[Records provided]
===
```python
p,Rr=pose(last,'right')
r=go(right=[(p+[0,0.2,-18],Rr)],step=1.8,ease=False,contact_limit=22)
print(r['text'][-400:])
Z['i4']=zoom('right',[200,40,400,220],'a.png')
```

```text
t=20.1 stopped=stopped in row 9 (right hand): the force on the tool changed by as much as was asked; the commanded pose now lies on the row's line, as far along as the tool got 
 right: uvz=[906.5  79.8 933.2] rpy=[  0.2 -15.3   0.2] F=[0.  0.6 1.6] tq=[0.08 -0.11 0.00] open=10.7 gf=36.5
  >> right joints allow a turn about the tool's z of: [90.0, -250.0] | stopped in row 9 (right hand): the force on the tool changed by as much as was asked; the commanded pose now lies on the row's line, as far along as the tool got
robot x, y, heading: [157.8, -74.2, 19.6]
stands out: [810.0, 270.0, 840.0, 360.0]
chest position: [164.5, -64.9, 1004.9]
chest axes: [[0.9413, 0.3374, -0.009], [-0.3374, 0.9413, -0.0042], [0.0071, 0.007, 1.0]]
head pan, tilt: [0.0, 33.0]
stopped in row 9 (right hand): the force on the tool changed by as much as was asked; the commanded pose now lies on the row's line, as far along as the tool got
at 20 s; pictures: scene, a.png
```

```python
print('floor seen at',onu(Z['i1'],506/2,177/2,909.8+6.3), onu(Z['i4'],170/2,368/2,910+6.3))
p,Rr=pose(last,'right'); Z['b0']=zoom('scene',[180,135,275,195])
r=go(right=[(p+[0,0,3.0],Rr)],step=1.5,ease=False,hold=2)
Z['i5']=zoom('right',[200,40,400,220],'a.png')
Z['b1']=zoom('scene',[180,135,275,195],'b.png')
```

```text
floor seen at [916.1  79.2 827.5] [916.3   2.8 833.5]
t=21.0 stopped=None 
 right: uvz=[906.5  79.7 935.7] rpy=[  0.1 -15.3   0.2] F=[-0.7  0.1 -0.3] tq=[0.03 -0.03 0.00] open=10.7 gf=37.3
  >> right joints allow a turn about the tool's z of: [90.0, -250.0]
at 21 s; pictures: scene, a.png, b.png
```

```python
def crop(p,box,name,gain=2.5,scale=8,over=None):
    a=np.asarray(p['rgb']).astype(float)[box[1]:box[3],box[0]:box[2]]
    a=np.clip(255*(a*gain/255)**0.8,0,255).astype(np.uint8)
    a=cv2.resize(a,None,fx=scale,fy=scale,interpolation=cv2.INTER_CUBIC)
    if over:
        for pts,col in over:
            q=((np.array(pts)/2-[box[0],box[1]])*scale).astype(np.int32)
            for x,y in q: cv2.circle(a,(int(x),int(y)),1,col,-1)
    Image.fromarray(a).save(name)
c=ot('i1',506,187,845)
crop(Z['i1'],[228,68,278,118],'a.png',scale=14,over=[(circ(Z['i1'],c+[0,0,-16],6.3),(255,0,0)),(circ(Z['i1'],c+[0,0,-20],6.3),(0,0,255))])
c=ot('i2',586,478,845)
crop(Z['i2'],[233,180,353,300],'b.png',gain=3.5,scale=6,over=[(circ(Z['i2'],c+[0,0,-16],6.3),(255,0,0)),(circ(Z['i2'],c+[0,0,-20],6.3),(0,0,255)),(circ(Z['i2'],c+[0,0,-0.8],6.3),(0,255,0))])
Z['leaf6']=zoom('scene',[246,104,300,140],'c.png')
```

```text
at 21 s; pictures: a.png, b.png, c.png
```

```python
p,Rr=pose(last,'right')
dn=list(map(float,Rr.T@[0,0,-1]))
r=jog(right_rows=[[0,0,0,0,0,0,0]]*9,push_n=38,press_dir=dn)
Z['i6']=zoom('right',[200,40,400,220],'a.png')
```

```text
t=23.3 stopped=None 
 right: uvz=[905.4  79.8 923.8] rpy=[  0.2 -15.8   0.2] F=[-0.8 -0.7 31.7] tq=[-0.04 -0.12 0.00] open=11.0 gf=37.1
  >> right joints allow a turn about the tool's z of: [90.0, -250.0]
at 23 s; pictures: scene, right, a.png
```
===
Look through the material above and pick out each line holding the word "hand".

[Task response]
t=20.1 stopped=stopped in row 9 (right hand): the force on the tool changed by as much as was asked; the commanded pose now lies on the row's line, as far along as the tool got 
  >> right joints allow a turn about the tool's z of: [90.0, -250.0] | stopped in row 9 (right hand): the force on the tool changed by as much as was asked; the commanded pose now lies on the row's line, as far along as the tool got
stopped in row 9 (right hand): the force on the tool changed by as much as was asked; the commanded pose now lies on the row's line, as far along as the tool got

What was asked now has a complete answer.